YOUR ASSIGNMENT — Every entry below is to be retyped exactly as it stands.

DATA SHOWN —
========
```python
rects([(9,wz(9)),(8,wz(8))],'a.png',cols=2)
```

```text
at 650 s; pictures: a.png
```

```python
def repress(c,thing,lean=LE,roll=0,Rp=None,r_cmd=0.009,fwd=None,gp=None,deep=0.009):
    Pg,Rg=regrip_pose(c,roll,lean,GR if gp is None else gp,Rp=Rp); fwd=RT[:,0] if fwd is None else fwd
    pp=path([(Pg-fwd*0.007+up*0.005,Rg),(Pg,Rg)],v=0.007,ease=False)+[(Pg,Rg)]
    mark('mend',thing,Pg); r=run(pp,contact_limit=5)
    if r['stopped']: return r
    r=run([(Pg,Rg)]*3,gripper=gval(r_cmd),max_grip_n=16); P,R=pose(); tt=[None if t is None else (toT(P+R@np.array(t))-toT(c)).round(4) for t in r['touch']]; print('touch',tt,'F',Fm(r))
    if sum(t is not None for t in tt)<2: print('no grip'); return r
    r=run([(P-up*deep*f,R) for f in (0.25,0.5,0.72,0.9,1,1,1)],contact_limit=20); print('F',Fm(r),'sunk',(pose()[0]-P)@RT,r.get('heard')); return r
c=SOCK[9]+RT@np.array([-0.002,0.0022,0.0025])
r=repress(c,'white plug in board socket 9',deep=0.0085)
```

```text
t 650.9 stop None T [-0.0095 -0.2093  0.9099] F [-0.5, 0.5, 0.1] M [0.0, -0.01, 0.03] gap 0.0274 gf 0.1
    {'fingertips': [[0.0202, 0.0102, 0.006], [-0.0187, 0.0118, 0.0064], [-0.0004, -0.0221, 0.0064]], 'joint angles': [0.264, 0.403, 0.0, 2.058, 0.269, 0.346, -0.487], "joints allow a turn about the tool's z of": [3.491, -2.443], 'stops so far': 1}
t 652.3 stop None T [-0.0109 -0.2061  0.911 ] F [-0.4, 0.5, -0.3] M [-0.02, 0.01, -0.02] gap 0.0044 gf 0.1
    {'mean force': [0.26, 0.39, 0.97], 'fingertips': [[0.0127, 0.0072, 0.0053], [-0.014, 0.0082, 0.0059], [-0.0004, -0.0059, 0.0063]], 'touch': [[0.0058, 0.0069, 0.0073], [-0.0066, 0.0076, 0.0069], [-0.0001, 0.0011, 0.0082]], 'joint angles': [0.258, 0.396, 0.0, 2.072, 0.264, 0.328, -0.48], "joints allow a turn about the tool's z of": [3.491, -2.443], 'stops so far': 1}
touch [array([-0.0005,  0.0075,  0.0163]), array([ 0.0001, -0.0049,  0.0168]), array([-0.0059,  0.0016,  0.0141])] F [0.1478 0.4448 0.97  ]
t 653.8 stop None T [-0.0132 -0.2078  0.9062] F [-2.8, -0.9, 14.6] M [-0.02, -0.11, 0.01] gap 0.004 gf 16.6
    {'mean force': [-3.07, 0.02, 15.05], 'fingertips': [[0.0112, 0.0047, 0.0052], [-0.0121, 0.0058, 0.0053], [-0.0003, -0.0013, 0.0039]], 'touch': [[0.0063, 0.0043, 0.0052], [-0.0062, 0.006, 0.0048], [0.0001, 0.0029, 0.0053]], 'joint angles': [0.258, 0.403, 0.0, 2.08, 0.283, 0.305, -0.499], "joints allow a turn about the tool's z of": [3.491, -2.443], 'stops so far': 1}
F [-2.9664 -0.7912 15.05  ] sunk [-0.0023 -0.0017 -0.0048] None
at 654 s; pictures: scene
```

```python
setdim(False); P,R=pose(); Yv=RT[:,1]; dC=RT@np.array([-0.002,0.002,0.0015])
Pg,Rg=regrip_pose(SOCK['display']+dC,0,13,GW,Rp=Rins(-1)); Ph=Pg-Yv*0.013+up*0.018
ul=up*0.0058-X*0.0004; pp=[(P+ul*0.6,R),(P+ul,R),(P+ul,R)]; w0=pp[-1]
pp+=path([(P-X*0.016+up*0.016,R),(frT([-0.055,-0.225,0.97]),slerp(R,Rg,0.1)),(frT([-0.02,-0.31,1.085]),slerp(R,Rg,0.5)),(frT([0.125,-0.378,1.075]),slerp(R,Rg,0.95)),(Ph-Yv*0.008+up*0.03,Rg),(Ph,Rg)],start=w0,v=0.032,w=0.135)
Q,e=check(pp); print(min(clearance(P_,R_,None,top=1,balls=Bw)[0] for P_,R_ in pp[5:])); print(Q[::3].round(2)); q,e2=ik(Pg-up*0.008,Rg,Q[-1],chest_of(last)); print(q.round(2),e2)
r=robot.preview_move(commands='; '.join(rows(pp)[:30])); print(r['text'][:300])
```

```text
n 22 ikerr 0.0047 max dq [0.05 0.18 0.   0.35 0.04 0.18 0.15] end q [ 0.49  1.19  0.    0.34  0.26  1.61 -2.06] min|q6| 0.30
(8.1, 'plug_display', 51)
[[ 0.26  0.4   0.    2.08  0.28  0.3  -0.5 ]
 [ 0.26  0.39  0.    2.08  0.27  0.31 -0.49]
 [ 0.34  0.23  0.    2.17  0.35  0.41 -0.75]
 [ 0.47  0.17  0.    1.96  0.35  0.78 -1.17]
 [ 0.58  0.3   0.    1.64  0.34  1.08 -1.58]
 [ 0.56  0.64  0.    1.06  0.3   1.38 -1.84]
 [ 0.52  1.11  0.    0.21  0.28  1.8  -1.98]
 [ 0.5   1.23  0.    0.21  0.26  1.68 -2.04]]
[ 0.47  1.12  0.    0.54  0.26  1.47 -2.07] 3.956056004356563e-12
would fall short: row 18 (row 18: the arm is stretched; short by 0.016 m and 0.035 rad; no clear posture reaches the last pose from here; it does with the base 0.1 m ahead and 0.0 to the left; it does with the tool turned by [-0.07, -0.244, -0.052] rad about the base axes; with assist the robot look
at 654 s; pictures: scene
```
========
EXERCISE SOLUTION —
```python
rects([(9,wz(9)),(8,wz(8))],'a.png',cols=2)
```

```text
at 650 s; pictures: a.png
```

```python
def repress(c,thing,lean=LE,roll=0,Rp=None,r_cmd=0.009,fwd=None,gp=None,deep=0.009):
    Pg,Rg=regrip_pose(c,roll,lean,GR if gp is None else gp,Rp=Rp); fwd=RT[:,0] if fwd is None else fwd
    pp=path([(Pg-fwd*0.007+up*0.005,Rg),(Pg,Rg)],v=0.007,ease=False)+[(Pg,Rg)]
    mark('mend',thing,Pg); r=run(pp,contact_limit=5)
    if r['stopped']: return r
    r=run([(Pg,Rg)]*3,gripper=gval(r_cmd),max_grip_n=16); P,R=pose(); tt=[None if t is None else (toT(P+R@np.array(t))-toT(c)).round(4) for t in r['touch']]; print('touch',tt,'F',Fm(r))
    if sum(t is not None for t in tt)<2: print('no grip'); return r
    r=run([(P-up*deep*f,R) for f in (0.25,0.5,0.72,0.9,1,1,1)],contact_limit=20); print('F',Fm(r),'sunk',(pose()[0]-P)@RT,r.get('heard')); return r
c=SOCK[9]+RT@np.array([-0.002,0.0022,0.0025])
r=repress(c,'white plug in board socket 9',deep=0.0085)
```

```text
t 650.9 stop None T [-0.0095 -0.2093  0.9099] F [-0.5, 0.5, 0.1] M [0.0, -0.01, 0.03] gap 0.0274 gf 0.1
    {'fingertips': [[0.0202, 0.0102, 0.006], [-0.0187, 0.0118, 0.0064], [-0.0004, -0.0221, 0.0064]], 'joint angles': [0.264, 0.403, 0.0, 2.058, 0.269, 0.346, -0.487], "joints allow a turn about the tool's z of": [3.491, -2.443], 'stops so far': 1}
t 652.3 stop None T [-0.0109 -0.2061  0.911 ] F [-0.4, 0.5, -0.3] M [-0.02, 0.01, -0.02] gap 0.0044 gf 0.1
    {'mean force': [0.26, 0.39, 0.97], 'fingertips': [[0.0127, 0.0072, 0.0053], [-0.014, 0.0082, 0.0059], [-0.0004, -0.0059, 0.0063]], 'touch': [[0.0058, 0.0069, 0.0073], [-0.0066, 0.0076, 0.0069], [-0.0001, 0.0011, 0.0082]], 'joint angles': [0.258, 0.396, 0.0, 2.072, 0.264, 0.328, -0.48], "joints allow a turn about the tool's z of": [3.491, -2.443], 'stops so far': 1}
touch [array([-0.0005,  0.0075,  0.0163]), array([ 0.0001, -0.0049,  0.0168]), array([-0.0059,  0.0016,  0.0141])] F [0.1478 0.4448 0.97  ]
t 653.8 stop None T [-0.0132 -0.2078  0.9062] F [-2.8, -0.9, 14.6] M [-0.02, -0.11, 0.01] gap 0.004 gf 16.6
    {'mean force': [-3.07, 0.02, 15.05], 'fingertips': [[0.0112, 0.0047, 0.0052], [-0.0121, 0.0058, 0.0053], [-0.0003, -0.0013, 0.0039]], 'touch': [[0.0063, 0.0043, 0.0052], [-0.0062, 0.006, 0.0048], [0.0001, 0.0029, 0.0053]], 'joint angles': [0.258, 0.403, 0.0, 2.08, 0.283, 0.305, -0.499], "joints allow a turn about the tool's z of": [3.491, -2.443], 'stops so far': 1}
F [-2.9664 -0.7912 15.05  ] sunk [-0.0023 -0.0017 -0.0048] None
at 654 s; pictures: scene
```

```python
setdim(False); P,R=pose(); Yv=RT[:,1]; dC=RT@np.array([-0.002,0.002,0.0015])
Pg,Rg=regrip_pose(SOCK['display']+dC,0,13,GW,Rp=Rins(-1)); Ph=Pg-Yv*0.013+up*0.018
ul=up*0.0058-X*0.0004; pp=[(P+ul*0.6,R),(P+ul,R),(P+ul,R)]; w0=pp[-1]
pp+=path([(P-X*0.016+up*0.016,R),(frT([-0.055,-0.225,0.97]),slerp(R,Rg,0.1)),(frT([-0.02,-0.31,1.085]),slerp(R,Rg,0.5)),(frT([0.125,-0.378,1.075]),slerp(R,Rg,0.95)),(Ph-Yv*0.008+up*0.03,Rg),(Ph,Rg)],start=w0,v=0.032,w=0.135)
Q,e=check(pp); print(min(clearance(P_,R_,None,top=1,balls=Bw)[0] for P_,R_ in pp[5:])); print(Q[::3].round(2)); q,e2=ik(Pg-up*0.008,Rg,Q[-1],chest_of(last)); print(q.round(2),e2)
r=robot.preview_move(commands='; '.join(rows(pp)[:30])); print(r['text'][:300])
```

```text
n 22 ikerr 0.0047 max dq [0.05 0.18 0.   0.35 0.04 0.18 0.15] end q [ 0.49  1.19  0.    0.34  0.26  1.61 -2.06] min|q6| 0.30
(8.1, 'plug_display', 51)
[[ 0.26  0.4   0.    2.08  0.28  0.3  -0.5 ]
 [ 0.26  0.39  0.    2.08  0.27  0.31 -0.49]
 [ 0.34  0.23  0.    2.17  0.35  0.41 -0.75]
 [ 0.47  0.17  0.    1.96  0.35  0.78 -1.17]
 [ 0.58  0.3   0.    1.64  0.34  1.08 -1.58]
 [ 0.56  0.64  0.    1.06  0.3   1.38 -1.84]
 [ 0.52  1.11  0.    0.21  0.28  1.8  -1.98]
 [ 0.5   1.23  0.    0.21  0.26  1.68 -2.04]]
[ 0.47  1.12  0.    0.54  0.26  1.47 -2.07] 3.956056004356563e-12
would fall short: row 18 (row 18: the arm is stretched; short by 0.016 m and 0.035 rad; no clear posture reaches the last pose from here; it does with the base 0.1 m ahead and 0.0 to the left; it does with the tool turned by [-0.07, -0.244, -0.052] rad about the base axes; with assist the robot look
at 654 s; pictures: scene
```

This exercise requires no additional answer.